8.000 Kilometer fuhren die Allgäuer mit dem Auto durch das ehemalige Jugoslawien, die Türkei und den Iran, über Stock und Stein. „Das wäre heute wegen Krieg und Terror undenkbar“, sagt das VdK-Mitglied. Bedauern liegt in seiner Stimme. Zu schön sind die Länder und Städte vor ihrer Zerstörung gewesen. Davon zeugen Fotografien, die Henry Pritschets Wände in seinem Haus im oberbayerischen Forstern zieren. Er deutet auf ein Bild, das buntes Markttreiben im Herzen von Aleppo zeigt. Jener umkämpften Stadt in Syrien, in der heute kein Stein mehr auf dem anderen steht.

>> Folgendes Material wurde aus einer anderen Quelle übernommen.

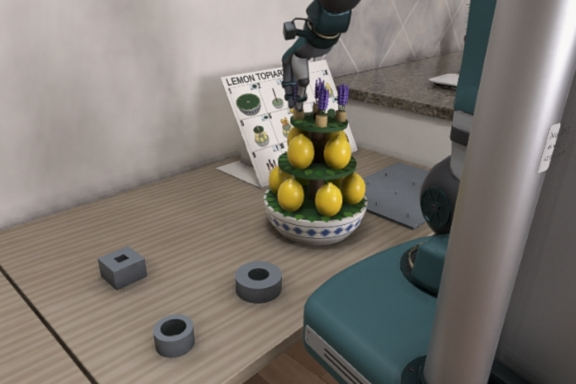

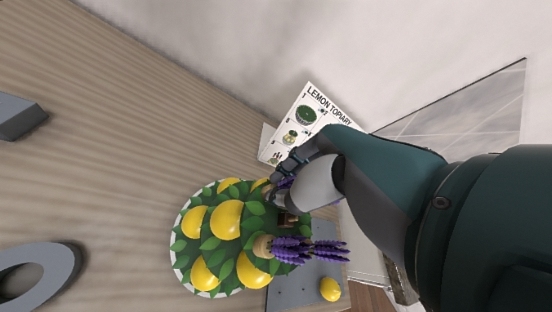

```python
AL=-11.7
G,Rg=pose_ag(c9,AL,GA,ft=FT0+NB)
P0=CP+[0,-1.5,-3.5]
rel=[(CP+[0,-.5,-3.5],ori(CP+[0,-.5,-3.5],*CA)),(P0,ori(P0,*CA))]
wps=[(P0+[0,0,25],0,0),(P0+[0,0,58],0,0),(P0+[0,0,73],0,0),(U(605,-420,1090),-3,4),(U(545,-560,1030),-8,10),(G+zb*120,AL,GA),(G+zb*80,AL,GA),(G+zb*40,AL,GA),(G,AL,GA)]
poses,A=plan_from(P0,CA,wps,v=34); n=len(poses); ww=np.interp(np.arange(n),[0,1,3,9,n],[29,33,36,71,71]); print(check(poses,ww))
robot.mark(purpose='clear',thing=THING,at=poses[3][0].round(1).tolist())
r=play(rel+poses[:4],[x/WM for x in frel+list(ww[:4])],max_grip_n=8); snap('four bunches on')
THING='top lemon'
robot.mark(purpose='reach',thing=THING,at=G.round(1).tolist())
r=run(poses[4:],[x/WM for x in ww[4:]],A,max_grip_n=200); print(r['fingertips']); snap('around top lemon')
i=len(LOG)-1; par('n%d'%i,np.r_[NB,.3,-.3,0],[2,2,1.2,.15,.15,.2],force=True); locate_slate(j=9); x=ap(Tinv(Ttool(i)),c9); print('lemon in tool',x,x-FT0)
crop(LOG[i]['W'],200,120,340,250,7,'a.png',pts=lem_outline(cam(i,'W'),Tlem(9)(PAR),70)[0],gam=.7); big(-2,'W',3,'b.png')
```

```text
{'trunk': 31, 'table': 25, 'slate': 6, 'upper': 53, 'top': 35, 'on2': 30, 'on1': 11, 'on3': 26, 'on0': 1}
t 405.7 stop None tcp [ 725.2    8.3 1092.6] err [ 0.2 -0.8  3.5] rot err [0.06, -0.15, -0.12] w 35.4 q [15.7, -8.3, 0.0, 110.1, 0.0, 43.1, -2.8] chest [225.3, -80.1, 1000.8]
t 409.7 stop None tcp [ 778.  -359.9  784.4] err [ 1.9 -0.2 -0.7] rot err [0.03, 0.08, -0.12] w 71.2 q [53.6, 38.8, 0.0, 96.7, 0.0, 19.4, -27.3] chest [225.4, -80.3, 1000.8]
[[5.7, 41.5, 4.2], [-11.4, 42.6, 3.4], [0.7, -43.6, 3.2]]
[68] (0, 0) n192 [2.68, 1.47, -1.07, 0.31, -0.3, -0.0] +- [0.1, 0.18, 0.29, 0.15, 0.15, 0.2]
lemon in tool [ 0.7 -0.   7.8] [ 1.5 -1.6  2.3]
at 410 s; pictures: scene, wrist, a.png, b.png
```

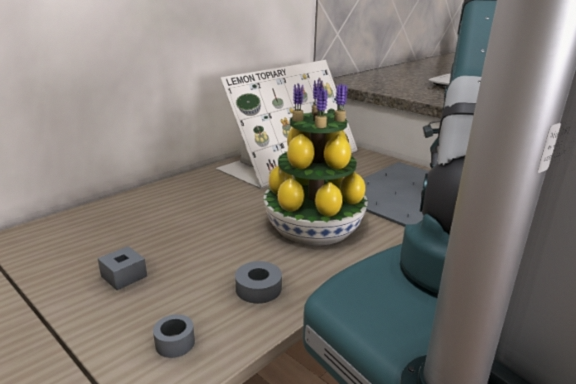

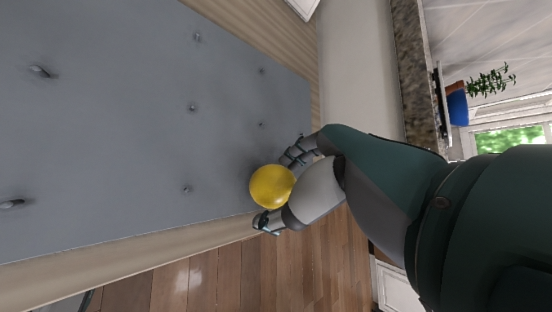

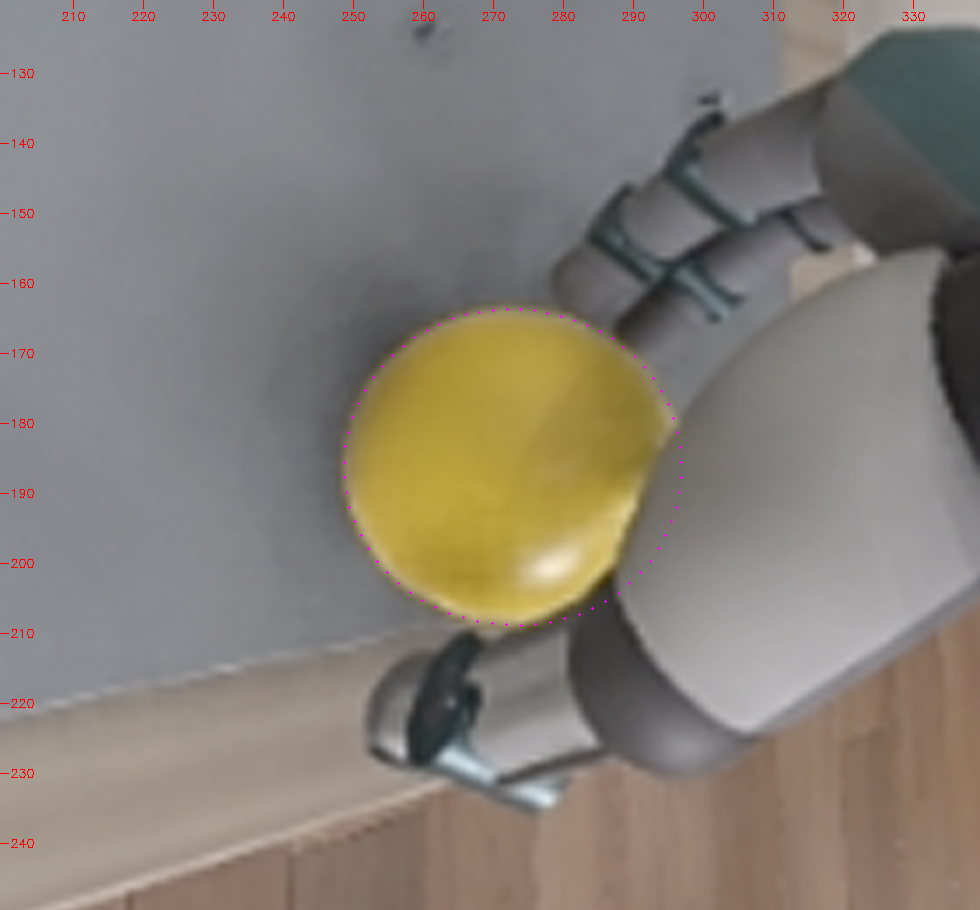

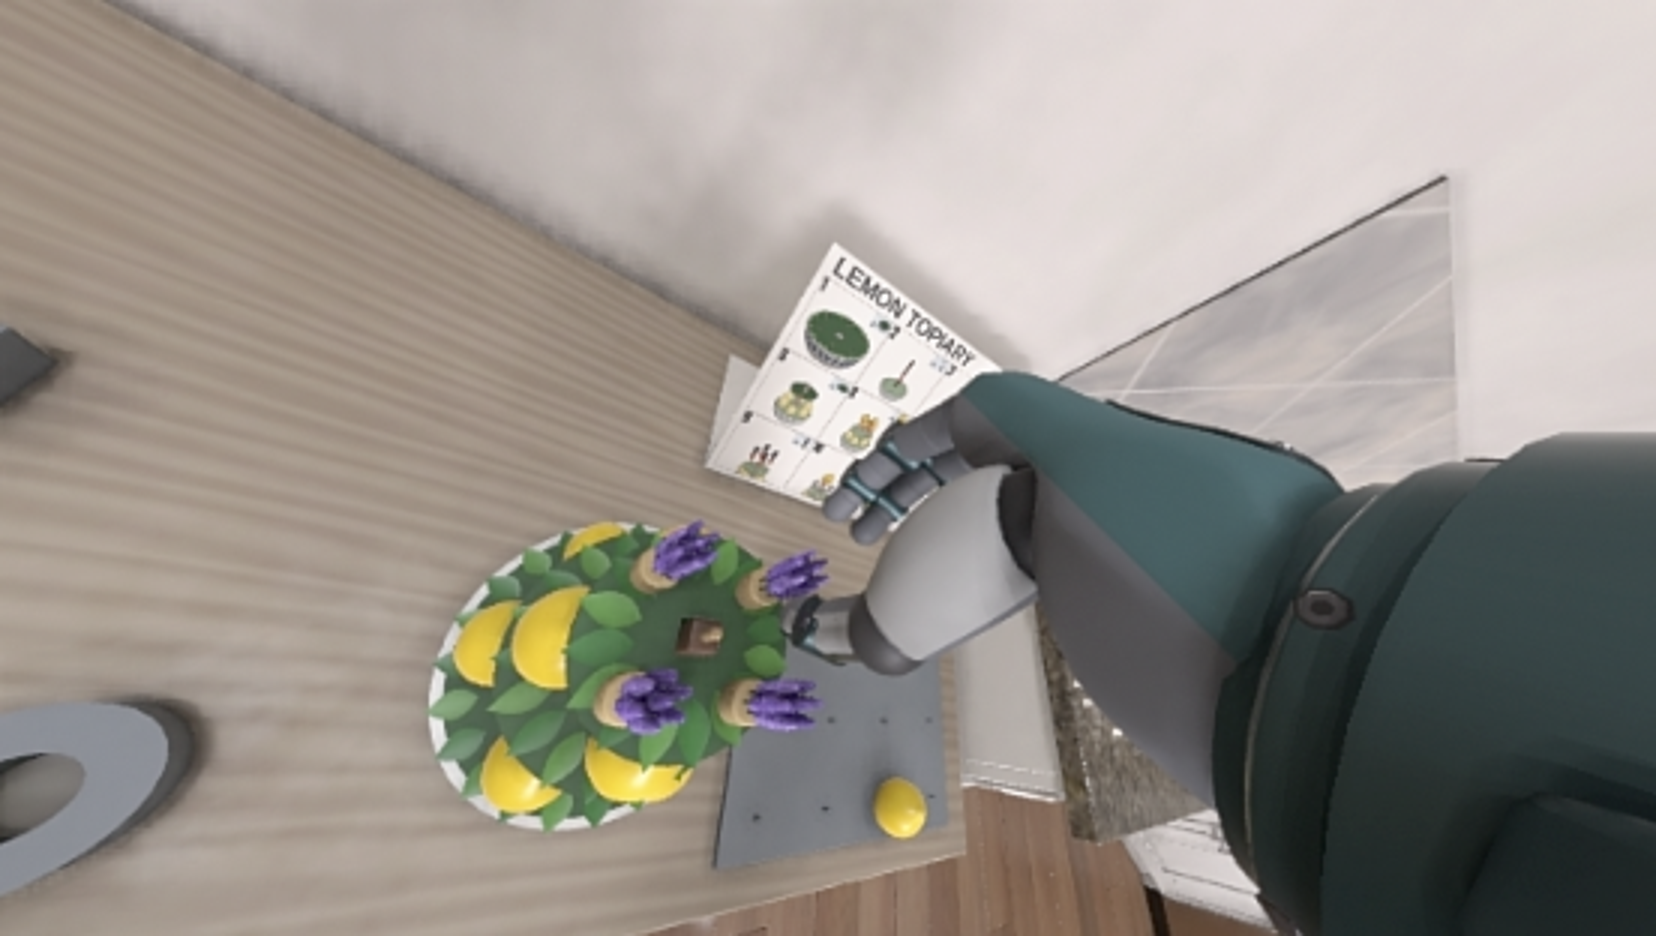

Er war viel mit dem Auto unterwegs. Kreuz und quer fuhr er durch Europa und den Nahen Osten. „Ich wählte selten den direkten Weg. Schließlich wollte ich etwas sehen. Auch abseits der üblichen Strecken“, erklärt der 74-Jährige. Wie viele Tausend Kilometer das waren, zeigt eine überdimensionale Landkarte, die eine komplette Wand in seinem Flur einnimmt. Hier hat er die Routen eingezeichnet, die er früher mit seiner Frau und nach ihrer Trennung alleine gefahren ist. Auch Deutschland und seine Nachbarländer erkundete er, bereiste Regionen, die in Reiseführern eher stiefmütterlich behandelt werden. „Sobald ein Ziel besonders populär oder touristisch ist, reizt es mich nicht mehr so sehr.“
Irgendwann wollte er noch mehr sehen von der Welt, von Ländern und Kontinenten, die mit dem Auto nicht zu erreichen sind. Er suchte ein Reisebüro, das Fernreisen für Menschen mit Behinderung anbietet, und fand eines in der Oberpfalz. Ein Höhepunkt war für ihn der Besuch des Machu Picchu, einer gut erhaltenen Ruinenstadt der Inkas auf einem Bergrücken in Peru. „Ich hatte meine Zweifel, ob sie uns Rollstuhlfahrer da raufbekommen würden“, sagt der Rentner und schüttelt noch heute den Kopf, wenn er daran denkt. „Sie haben.“
Ähnlich spektakulär war der Trip zu Felsenkirchen in Äthiopien, die selbst Touristen ohne Gehbehinderung eher aus der Ferne betrachten. Afrika fasziniert Henry Pritschet ohnehin besonders – auch Uganda und Tansania haben es ihm angetan. So recht entscheiden kann er sich aber nicht, wenn er sein absolutes Lieblingsreiseziel nennen soll. „Überall auf der Welt ist es schön“, sagt er. Und schon fallen ihm viele weitere tolle Erlebnisse ein, in Nepal oder Vietnam zum Beispiel.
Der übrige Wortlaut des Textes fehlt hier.